Access to family planning is improving, but gaps persist. 38% of currently married women use modern contraceptives, compared to 43% of sexually active unmarried women (UBOS & ICF, 2023).
Micro-Entrepreneurship & Economic Inclusion
Women play a central role in Uganda’s business landscape. One in three businesses is women-owned, yet they capture just 1% of government contracts (World Bank, 2022). Micro, small, and medium enterprises (MSMEs) are vital, creating over 50% of formal jobs and sustaining 3.1 million household enterprises—a critical livelihood path for AGYW in Busoga (Uganda MSME Policy Review, 2020).
Climate & Health Pressures in Busoga
Uganda faces increasingly frequent floods and droughts, with the Lake Kyoga basin—which covers districts like Kamuli and Buyende in Busoga—experiencing rising temperatures and heavier rainfall (World Bank Climate Change Knowledge Portal, 2023; Nabugoomu et al., 2022).
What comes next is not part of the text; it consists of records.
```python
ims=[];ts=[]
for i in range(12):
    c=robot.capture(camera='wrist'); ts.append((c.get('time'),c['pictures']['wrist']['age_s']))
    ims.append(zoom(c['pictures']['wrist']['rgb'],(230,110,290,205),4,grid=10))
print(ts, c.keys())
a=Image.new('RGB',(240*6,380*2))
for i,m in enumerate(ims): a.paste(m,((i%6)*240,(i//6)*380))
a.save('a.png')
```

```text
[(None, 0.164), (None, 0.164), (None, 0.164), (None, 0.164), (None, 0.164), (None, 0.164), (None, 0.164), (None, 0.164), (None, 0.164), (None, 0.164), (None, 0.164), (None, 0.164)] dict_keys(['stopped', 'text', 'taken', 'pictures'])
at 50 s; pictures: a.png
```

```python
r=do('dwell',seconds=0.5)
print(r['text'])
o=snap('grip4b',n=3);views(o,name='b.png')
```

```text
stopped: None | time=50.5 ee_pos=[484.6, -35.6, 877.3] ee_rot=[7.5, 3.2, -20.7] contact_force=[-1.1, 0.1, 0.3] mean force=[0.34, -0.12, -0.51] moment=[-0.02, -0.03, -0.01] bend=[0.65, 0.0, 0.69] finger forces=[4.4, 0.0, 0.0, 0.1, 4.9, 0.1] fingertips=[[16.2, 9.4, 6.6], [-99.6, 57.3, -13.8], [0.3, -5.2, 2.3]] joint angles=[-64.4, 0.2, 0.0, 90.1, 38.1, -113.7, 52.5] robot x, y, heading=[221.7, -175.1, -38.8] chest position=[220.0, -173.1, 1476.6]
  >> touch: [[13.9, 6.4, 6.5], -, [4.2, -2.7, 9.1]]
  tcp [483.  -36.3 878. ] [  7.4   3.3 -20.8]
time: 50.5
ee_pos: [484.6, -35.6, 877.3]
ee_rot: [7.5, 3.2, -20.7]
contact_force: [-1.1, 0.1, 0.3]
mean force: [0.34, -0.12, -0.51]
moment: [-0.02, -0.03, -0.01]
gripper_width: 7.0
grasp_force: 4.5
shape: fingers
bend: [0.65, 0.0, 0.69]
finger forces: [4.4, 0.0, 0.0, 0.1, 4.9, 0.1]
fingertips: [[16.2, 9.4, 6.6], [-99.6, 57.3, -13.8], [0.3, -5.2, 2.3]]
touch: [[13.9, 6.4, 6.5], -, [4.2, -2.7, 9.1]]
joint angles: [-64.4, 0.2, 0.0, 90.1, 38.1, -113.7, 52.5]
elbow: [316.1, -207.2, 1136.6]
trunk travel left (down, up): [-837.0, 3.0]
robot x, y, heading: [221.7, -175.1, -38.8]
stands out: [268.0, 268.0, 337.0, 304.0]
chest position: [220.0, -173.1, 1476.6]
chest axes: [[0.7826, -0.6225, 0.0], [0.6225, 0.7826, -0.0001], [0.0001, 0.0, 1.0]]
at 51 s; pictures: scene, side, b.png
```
These shocks undermine agriculture, nutrition, and income opportunities for young women.
Energy poverty deepens the problem. 87% of Uganda’s energy consumption relies on wood and charcoal, yet only 1% of households use clean cooking solutions and 0.5% use LPG (IEA, 2022; Ministry of Energy, 2023). This exposes women and girls to indoor air pollution and forces them to spend hours collecting firewood—time that could be invested in education or enterprise.
What This Means for Busoga’s AGYW
Adolescent girls and young women in Busoga sit at the crossroads of multiple challenges: teen pregnancy, HIV, gender-based violence, climate shocks, and energy poverty. These overlapping vulnerabilities reduce their chances of staying in school, threaten their health, and limit opportunities for entrepreneurship.
But there are solutions. Expanding school-based sexual and reproductive health programs, scaling HIV prevention tailored for AGYW, investing in women-led MSMEs, and promoting clean cooking and climate-smart livelihoods can create a future where Busoga’s young women not only survive but thrive.